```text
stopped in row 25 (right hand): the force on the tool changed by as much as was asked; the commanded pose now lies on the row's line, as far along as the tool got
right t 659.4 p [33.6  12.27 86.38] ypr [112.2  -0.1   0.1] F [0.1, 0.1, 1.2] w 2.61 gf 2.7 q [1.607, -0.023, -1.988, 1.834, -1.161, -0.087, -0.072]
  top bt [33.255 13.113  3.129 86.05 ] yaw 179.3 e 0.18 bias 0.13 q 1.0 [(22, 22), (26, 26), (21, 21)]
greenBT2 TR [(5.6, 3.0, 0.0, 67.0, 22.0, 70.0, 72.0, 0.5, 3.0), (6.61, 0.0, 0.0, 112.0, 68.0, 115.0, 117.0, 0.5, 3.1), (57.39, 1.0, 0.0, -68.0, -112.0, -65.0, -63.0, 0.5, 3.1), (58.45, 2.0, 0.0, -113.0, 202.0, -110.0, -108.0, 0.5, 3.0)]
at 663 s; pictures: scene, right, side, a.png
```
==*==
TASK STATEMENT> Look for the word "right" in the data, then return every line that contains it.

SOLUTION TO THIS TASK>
stopped in row 25 (right hand): the force on the tool changed by as much as was asked; the commanded pose now lies on the row's line, as far along as the tool got
right t 659.4 p [33.6  12.27 86.38] ypr [112.2  -0.1   0.1] F [0.1, 0.1, 1.2] w 2.61 gf 2.7 q [1.607, -0.023, -1.988, 1.834, -1.161, -0.087, -0.072]
at 663 s; pictures: scene, right, side, a.png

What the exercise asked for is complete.